La dentro, o que acontece é um jogo entre as muitas possibilidades contidas na sensibilidade e na capacidade de expressão do artista. E esse jogo começa de forma guiada, segura, planejada… mas em algum ponto do processo a coisa toma vida própria. Os personagens participam do ser de seu criador, mas como ele não se confundem – eles existem, não são (ex-sistere… aparecimento)

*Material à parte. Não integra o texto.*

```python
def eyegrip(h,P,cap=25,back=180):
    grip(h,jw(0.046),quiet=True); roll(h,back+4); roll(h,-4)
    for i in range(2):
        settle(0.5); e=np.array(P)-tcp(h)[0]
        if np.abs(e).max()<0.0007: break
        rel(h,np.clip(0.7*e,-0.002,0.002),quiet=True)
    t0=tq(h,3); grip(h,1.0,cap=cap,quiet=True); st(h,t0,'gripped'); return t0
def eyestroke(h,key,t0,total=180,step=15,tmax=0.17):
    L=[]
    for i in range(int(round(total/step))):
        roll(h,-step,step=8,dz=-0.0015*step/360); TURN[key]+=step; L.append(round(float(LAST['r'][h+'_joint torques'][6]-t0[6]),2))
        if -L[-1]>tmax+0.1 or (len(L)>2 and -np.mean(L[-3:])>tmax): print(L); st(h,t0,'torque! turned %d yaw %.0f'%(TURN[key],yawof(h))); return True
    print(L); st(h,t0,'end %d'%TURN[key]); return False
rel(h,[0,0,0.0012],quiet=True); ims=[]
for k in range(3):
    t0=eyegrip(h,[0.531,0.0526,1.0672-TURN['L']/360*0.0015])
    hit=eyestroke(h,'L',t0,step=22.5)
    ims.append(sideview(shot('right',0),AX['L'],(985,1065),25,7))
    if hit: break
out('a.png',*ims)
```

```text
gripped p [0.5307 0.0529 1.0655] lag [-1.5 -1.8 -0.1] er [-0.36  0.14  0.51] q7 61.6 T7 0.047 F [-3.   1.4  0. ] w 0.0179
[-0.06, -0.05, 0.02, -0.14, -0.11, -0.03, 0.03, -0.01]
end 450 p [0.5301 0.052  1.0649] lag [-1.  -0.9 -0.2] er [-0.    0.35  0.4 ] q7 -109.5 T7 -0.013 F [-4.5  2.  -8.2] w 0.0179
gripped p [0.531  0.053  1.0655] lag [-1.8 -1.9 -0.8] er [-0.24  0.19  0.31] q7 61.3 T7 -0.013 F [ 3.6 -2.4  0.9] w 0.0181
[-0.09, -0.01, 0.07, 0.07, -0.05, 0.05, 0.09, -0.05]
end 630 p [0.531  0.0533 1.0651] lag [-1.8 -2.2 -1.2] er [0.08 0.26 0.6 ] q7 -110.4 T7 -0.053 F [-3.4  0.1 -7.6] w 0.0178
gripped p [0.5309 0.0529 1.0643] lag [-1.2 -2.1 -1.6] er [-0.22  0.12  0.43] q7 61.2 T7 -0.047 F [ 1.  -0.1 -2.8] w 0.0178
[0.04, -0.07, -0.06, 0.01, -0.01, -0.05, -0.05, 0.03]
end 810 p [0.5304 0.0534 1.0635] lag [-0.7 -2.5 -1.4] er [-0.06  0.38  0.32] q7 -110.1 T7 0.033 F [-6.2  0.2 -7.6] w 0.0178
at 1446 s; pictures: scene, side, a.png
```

Não consigo imaginar Dostoiévski a escrever friamente as palavras de Aliocha ou Ivan… como em um plano de obra, onde haverá uma catarse com hora marcada. Não consigo imaginar Camus a planejar de forma calculada a explosão de Meursault junto ao capelão ou Wilde fazendo cálculos na produção da Balada do Cárcere de Reading… são potencialidades desses seres que, em momentos de genialidade (um acaso feliz, segundo Nietzsche) irrompem na existência e veem à luz como novidade.
A escrita de valor é escrita com sangue… O sangue aqui é espírito. Mas o sangue que corre nas páginas dos romancistas e poetas não é o deles mesmos. E também não é sangue metafórico, força de expressão. Trata-se da espontaneidade das humanidades reais, expondo situações que tocam a profundidade do ser em situações-limite, catarses e paixões. São liberdades, que dependem de um criador mas que agem apesar da criação. O criador não está no tempo para determinar as escolhas e caminhos, embora possa fazê-lo quando assim o desejar…
Do ponto de vista do personagem, o tempo do escritor é a eternidade. E a intervenção da eternidade do tempo só pode ser considerada milagrosa.
E o que isso tudo tem a ver com o Natal?
Nas palavras do teólogo Hans Urs von Balthasar, “O Natal não é um evento na história, mas a invasão da eternidade do tempo”.
O milagre do Natal passa pelo fato de que o Criador deste mundo faz aquilo que o artista criador de mundos não pode fazer: ultrapassa a barreira dos dois tempos que o separam de sua obra. Deus não apenas se faz homem, entrando na cronologia do nosso mundo enquanto personagem, mas também entra no tempo existencial humano ao viver uma vida humana – nascer, ser cuidado por uma família, aprender, crescer em sabedoria, trabalhar, passar por privações, provações e angústias, dores físicas e morais até experimentar a morte. Ele torna-se personagem de si mesmo e, pelo mesmo expediente, torna todos os personagens autores de si mesmos…
A eternidade invade o tempo e o tempo torna-se eterno… tudo isso porque nasceu uma criança em Belém: O próprio Deus se faz personagem de sua obra. Isso confirma a liberdade dos seres existentes nesta obra. E, ao confirmar tal liberdade, transforma o homem sua vida em uma grande aventura: pois apenas onde há riscos e possibilidades reais há aventura de verdade. Alegrias, dores, angústias, gozos… tudo não previsto por um Deus que limita nossa liberdade, mas sim criado por um Deus que, ao fazê-lo, a possibilita.